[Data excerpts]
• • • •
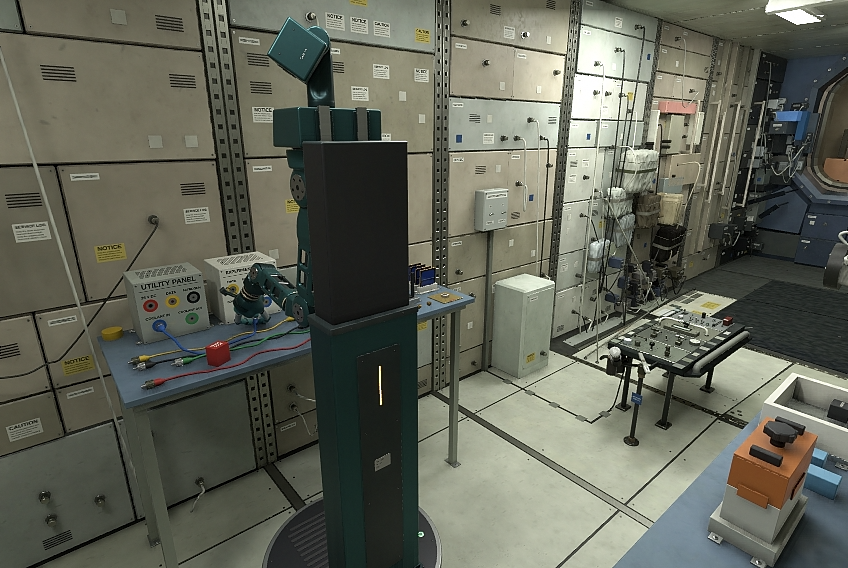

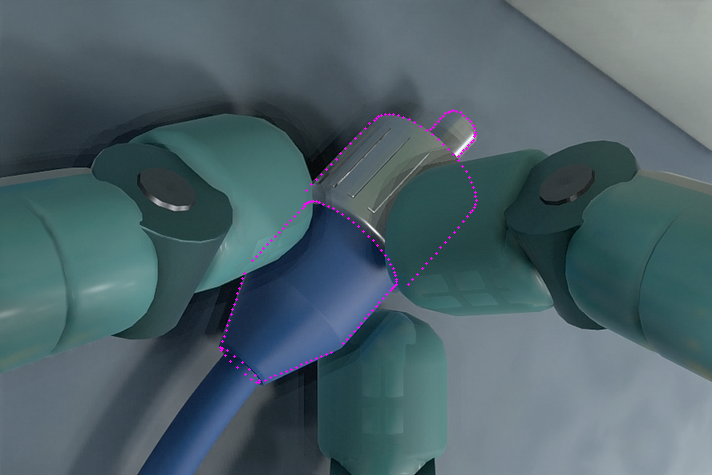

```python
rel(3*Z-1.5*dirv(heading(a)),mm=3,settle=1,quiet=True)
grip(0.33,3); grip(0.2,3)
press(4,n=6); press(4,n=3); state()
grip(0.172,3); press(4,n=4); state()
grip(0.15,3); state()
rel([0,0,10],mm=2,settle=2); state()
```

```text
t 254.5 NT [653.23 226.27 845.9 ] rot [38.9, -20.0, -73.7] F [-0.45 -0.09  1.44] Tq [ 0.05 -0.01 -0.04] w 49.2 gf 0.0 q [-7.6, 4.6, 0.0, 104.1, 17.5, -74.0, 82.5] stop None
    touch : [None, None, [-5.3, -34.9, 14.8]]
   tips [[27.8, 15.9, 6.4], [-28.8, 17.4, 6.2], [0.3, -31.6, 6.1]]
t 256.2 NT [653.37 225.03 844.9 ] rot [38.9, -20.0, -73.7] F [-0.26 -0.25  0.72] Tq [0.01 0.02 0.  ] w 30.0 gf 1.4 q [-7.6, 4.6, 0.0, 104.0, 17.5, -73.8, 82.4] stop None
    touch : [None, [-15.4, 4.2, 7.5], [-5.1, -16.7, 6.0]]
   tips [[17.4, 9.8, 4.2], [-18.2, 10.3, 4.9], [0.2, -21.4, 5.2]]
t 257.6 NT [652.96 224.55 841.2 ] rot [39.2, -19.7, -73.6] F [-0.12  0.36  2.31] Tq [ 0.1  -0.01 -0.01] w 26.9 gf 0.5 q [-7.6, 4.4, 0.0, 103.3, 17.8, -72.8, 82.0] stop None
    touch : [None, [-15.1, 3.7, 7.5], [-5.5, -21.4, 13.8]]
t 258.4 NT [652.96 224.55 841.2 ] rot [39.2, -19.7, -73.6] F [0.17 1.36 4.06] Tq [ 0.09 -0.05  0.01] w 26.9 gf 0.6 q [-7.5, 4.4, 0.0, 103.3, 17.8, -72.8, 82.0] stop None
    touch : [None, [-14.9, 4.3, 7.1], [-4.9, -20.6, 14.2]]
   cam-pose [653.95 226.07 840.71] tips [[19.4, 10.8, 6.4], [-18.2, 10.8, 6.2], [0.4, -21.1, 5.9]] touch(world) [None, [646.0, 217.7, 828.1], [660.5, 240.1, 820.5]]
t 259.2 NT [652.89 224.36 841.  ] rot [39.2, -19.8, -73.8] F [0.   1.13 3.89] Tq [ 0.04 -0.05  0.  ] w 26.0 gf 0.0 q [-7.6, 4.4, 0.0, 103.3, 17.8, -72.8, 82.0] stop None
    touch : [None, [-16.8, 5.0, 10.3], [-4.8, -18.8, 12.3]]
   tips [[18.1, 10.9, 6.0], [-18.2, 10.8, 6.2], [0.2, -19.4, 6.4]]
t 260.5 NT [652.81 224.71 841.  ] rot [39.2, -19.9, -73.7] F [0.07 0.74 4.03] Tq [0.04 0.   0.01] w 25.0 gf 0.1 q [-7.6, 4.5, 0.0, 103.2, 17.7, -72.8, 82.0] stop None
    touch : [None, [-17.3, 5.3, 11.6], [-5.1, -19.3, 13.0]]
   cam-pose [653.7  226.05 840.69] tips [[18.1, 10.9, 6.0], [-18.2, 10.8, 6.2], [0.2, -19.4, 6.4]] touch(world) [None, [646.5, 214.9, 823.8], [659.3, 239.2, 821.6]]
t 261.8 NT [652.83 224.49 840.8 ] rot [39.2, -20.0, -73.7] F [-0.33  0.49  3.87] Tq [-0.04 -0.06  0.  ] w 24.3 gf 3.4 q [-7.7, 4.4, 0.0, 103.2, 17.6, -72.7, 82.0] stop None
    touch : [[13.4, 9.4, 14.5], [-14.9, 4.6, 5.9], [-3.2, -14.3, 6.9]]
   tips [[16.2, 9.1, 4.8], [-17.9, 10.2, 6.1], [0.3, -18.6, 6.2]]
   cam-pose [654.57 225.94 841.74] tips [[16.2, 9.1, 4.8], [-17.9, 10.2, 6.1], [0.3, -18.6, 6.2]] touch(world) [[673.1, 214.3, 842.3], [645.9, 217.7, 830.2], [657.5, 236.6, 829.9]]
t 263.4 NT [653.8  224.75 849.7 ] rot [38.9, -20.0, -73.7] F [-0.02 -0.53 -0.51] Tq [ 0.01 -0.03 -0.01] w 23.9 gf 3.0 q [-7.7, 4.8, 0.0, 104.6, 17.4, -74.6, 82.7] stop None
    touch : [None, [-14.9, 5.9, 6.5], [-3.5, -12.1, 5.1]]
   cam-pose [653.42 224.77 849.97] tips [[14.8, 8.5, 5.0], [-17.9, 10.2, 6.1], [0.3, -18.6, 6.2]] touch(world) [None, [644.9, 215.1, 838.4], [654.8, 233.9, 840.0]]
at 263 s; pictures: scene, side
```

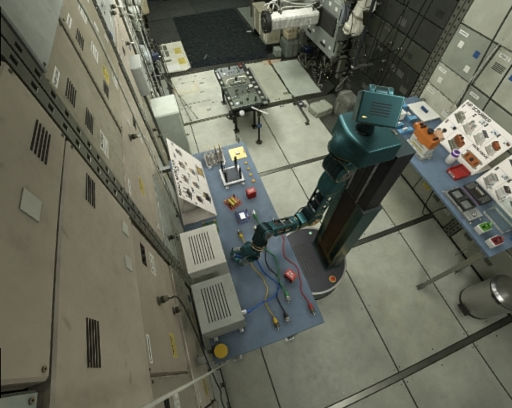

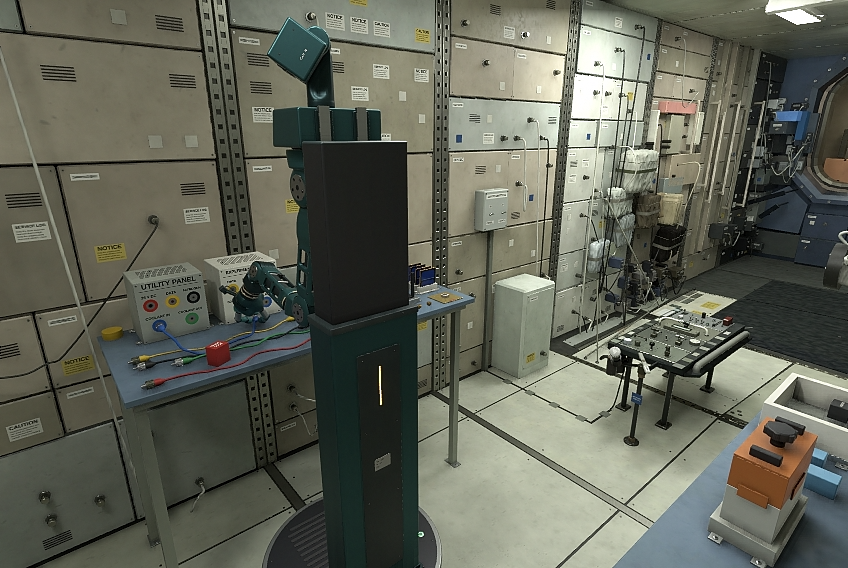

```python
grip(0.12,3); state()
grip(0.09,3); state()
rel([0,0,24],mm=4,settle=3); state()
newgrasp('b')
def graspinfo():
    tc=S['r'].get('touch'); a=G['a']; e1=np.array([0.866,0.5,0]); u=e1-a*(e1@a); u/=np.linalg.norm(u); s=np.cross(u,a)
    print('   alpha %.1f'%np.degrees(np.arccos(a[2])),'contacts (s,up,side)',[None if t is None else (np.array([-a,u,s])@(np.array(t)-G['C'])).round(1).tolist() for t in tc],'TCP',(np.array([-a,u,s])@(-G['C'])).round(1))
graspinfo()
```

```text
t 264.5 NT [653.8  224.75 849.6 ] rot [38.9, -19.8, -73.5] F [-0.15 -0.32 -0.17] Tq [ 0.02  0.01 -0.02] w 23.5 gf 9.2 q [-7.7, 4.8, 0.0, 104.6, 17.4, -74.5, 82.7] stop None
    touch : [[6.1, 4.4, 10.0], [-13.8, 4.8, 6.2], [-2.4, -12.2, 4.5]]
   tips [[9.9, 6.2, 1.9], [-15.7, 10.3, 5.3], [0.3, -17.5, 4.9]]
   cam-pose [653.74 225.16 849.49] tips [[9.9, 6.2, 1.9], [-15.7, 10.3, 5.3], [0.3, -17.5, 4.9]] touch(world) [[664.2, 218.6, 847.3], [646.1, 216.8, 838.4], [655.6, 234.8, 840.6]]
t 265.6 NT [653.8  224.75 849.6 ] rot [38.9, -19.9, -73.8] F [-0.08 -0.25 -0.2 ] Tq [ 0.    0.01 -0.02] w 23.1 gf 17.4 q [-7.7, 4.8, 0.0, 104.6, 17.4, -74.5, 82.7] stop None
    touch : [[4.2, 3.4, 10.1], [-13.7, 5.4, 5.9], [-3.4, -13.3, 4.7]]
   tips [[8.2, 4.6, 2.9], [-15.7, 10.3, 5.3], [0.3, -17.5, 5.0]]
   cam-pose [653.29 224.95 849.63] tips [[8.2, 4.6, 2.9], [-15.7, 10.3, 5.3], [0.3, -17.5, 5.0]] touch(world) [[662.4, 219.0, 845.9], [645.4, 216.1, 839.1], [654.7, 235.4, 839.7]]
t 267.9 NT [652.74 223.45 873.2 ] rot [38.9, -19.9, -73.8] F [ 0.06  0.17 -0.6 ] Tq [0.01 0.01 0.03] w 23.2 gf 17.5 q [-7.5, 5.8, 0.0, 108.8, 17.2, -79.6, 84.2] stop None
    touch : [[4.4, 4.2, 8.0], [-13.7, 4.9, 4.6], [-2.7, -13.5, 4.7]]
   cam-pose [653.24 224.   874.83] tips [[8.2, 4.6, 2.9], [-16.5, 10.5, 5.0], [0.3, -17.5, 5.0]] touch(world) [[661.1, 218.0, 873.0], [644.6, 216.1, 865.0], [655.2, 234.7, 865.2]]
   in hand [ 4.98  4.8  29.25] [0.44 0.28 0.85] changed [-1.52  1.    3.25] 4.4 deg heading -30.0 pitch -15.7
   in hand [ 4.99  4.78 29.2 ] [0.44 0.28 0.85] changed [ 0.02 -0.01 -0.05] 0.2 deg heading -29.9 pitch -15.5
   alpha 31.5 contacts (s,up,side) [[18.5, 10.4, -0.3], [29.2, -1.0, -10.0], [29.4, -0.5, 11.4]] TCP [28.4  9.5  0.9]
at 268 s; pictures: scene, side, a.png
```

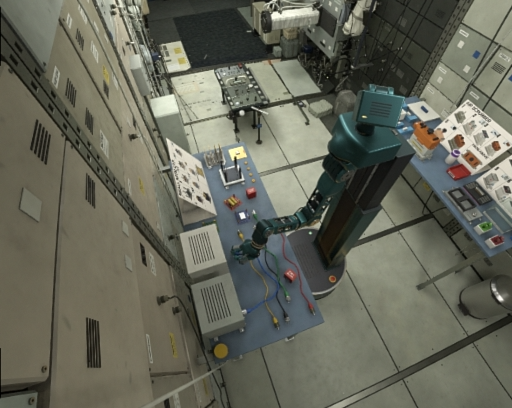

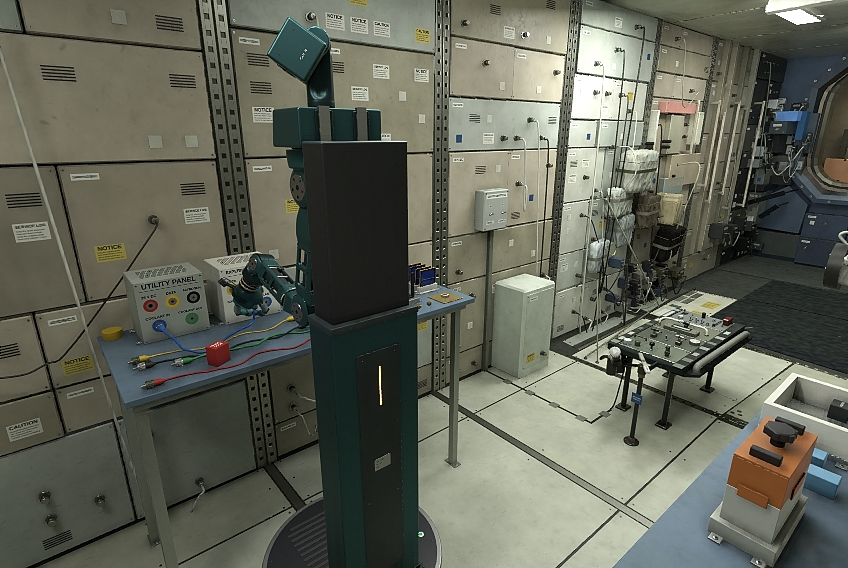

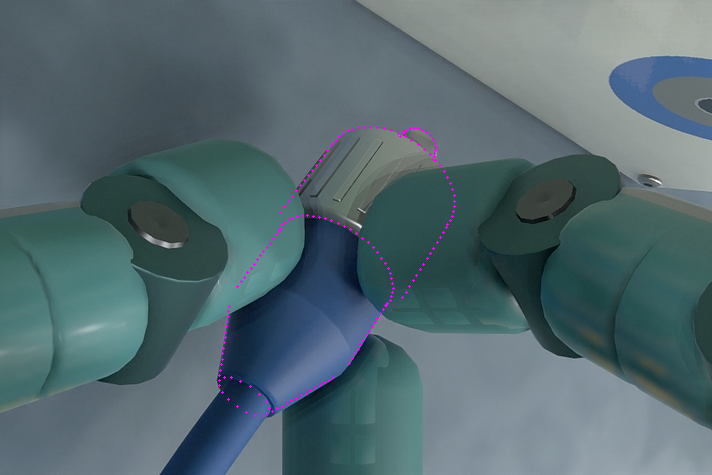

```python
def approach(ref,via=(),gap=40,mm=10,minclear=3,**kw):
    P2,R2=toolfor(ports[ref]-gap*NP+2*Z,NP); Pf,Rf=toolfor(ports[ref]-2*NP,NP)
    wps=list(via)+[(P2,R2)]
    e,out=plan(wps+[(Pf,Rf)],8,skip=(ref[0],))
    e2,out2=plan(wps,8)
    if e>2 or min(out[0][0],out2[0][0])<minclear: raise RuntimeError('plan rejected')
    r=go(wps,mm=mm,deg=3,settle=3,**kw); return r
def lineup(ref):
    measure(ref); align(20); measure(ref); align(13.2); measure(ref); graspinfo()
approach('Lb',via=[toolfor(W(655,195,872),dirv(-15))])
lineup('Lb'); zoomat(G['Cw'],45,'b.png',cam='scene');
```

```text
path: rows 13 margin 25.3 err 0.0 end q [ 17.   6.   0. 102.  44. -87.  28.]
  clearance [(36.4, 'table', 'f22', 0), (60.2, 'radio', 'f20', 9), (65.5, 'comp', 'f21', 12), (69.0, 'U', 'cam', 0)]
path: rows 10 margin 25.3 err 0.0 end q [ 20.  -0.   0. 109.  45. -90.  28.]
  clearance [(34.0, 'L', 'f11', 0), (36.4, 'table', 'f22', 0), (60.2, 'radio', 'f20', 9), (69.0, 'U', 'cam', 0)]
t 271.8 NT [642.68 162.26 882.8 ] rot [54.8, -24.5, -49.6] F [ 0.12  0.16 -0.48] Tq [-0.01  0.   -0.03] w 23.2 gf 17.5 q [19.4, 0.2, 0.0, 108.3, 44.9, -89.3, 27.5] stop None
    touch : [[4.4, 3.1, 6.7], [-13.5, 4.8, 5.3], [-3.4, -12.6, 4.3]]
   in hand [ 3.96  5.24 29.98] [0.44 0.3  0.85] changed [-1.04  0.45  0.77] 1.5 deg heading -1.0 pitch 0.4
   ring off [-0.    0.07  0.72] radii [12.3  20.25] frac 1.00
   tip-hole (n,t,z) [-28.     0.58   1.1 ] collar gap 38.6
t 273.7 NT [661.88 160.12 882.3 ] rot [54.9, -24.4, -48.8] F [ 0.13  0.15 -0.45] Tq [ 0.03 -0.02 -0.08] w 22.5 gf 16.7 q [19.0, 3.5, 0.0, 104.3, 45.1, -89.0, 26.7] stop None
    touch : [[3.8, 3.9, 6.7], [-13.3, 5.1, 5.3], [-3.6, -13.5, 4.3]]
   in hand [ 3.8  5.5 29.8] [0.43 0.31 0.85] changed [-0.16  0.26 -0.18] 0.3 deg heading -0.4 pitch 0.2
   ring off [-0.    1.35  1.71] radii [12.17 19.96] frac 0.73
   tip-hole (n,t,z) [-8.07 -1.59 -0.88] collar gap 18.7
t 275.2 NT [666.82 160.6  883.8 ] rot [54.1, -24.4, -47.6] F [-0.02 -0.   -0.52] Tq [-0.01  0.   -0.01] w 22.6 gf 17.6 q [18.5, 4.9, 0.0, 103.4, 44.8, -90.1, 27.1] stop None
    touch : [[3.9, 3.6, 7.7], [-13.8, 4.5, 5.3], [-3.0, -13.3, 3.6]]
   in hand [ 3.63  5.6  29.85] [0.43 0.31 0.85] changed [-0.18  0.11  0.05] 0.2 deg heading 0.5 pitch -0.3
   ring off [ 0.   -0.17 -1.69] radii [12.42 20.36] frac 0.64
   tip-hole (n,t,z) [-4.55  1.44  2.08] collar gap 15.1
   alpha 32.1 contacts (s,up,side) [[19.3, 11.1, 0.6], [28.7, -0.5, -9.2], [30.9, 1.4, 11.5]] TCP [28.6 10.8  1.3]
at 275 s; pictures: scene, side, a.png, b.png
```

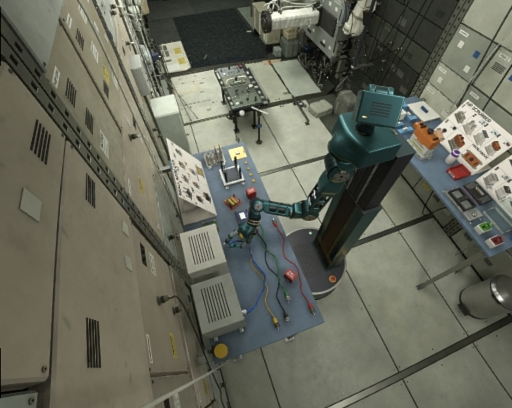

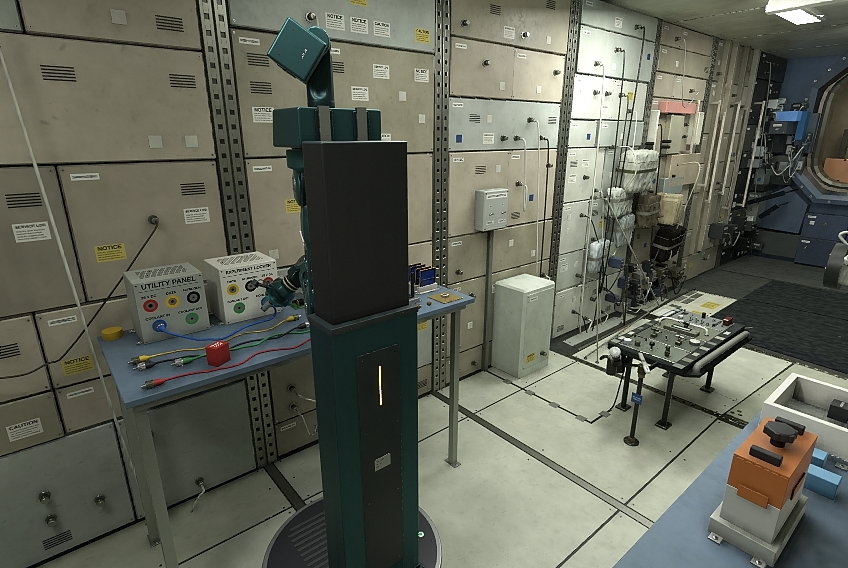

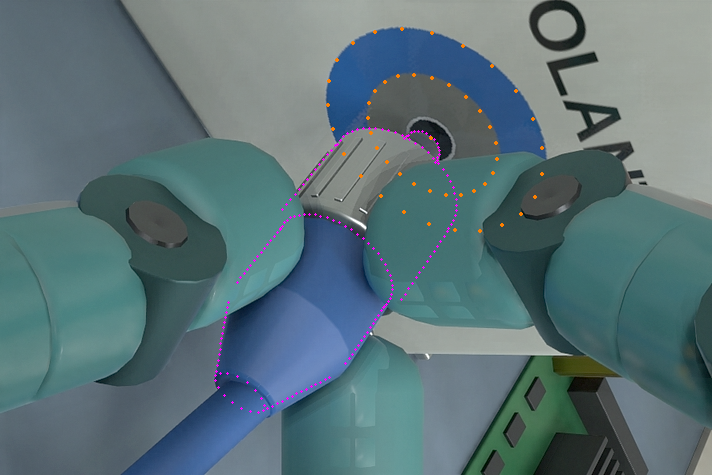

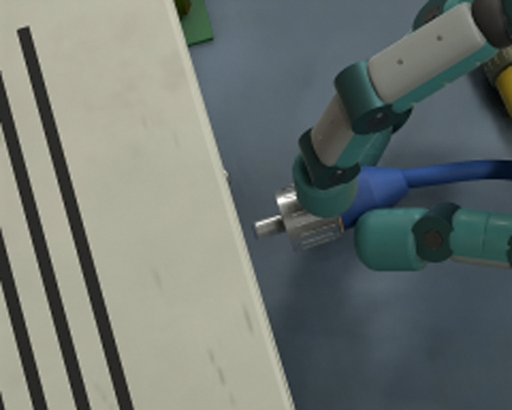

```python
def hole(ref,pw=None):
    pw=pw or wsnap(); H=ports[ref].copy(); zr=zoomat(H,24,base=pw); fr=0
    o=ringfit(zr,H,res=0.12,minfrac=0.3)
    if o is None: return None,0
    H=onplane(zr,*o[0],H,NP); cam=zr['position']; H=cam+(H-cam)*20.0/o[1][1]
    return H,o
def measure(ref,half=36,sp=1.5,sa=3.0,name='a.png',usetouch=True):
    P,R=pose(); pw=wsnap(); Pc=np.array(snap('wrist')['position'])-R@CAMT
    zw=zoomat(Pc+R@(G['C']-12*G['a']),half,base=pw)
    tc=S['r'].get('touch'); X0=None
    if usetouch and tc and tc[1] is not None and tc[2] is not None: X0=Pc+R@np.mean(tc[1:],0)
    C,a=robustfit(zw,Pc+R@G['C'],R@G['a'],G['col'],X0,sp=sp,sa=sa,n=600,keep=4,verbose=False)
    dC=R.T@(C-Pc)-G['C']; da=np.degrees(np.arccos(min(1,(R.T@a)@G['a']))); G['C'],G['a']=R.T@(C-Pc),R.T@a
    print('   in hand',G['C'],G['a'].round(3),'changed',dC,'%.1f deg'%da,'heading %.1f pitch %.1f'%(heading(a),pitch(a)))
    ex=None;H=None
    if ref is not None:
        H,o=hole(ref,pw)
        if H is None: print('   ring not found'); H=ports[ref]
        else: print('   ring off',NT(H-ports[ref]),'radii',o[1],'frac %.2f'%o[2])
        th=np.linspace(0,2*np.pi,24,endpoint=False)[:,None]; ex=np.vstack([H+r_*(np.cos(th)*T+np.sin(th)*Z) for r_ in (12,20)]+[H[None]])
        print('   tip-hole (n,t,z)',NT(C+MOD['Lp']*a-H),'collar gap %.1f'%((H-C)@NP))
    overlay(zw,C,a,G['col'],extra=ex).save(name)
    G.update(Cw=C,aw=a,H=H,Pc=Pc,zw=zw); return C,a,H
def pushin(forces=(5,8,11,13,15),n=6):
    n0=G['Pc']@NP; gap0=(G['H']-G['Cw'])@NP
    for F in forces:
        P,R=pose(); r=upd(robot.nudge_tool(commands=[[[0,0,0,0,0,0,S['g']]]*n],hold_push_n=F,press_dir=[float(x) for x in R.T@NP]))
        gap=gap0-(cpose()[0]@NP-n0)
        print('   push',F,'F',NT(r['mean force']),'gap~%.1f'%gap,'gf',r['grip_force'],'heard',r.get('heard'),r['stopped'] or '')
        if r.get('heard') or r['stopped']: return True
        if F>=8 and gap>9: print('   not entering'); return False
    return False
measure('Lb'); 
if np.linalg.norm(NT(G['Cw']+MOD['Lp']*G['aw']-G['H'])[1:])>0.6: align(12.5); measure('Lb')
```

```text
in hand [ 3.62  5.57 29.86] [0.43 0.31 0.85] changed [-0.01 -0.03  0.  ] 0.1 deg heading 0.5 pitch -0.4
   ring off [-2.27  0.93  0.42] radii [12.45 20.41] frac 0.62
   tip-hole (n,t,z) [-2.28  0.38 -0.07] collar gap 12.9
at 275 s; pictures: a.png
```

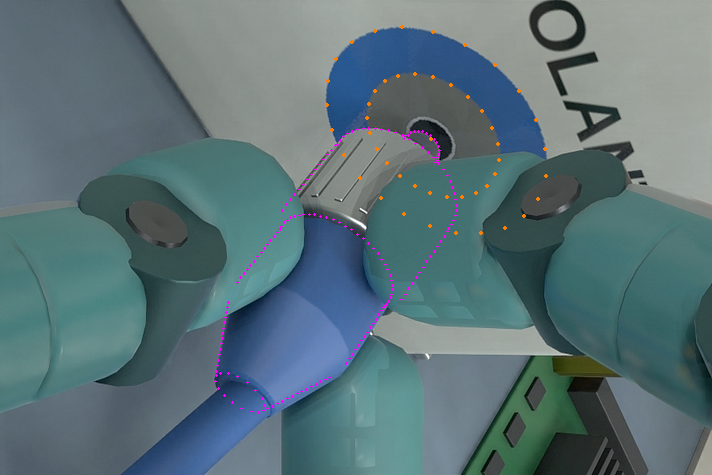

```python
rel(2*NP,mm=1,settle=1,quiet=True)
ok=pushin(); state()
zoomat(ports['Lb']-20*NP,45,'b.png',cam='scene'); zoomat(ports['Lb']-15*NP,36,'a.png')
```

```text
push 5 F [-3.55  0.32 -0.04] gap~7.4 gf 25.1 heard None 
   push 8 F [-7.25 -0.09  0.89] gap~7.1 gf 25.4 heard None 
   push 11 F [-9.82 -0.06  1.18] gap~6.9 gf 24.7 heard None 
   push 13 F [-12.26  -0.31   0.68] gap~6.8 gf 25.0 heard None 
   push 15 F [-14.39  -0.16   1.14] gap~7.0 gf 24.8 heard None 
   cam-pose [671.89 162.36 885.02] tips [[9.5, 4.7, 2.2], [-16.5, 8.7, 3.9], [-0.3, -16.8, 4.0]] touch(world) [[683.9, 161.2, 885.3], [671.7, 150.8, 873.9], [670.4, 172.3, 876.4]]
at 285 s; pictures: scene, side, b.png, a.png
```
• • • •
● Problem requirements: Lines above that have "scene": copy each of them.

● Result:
at 263 s; pictures: scene, side
at 268 s; pictures: scene, side, a.png
lineup('Lb'); zoomat(G['Cw'],45,'b.png',cam='scene');
at 275 s; pictures: scene, side, a.png, b.png
zoomat(ports['Lb']-20*NP,45,'b.png',cam='scene'); zoomat(ports['Lb']-15*NP,36,'a.png')
at 285 s; pictures: scene, side, b.png, a.png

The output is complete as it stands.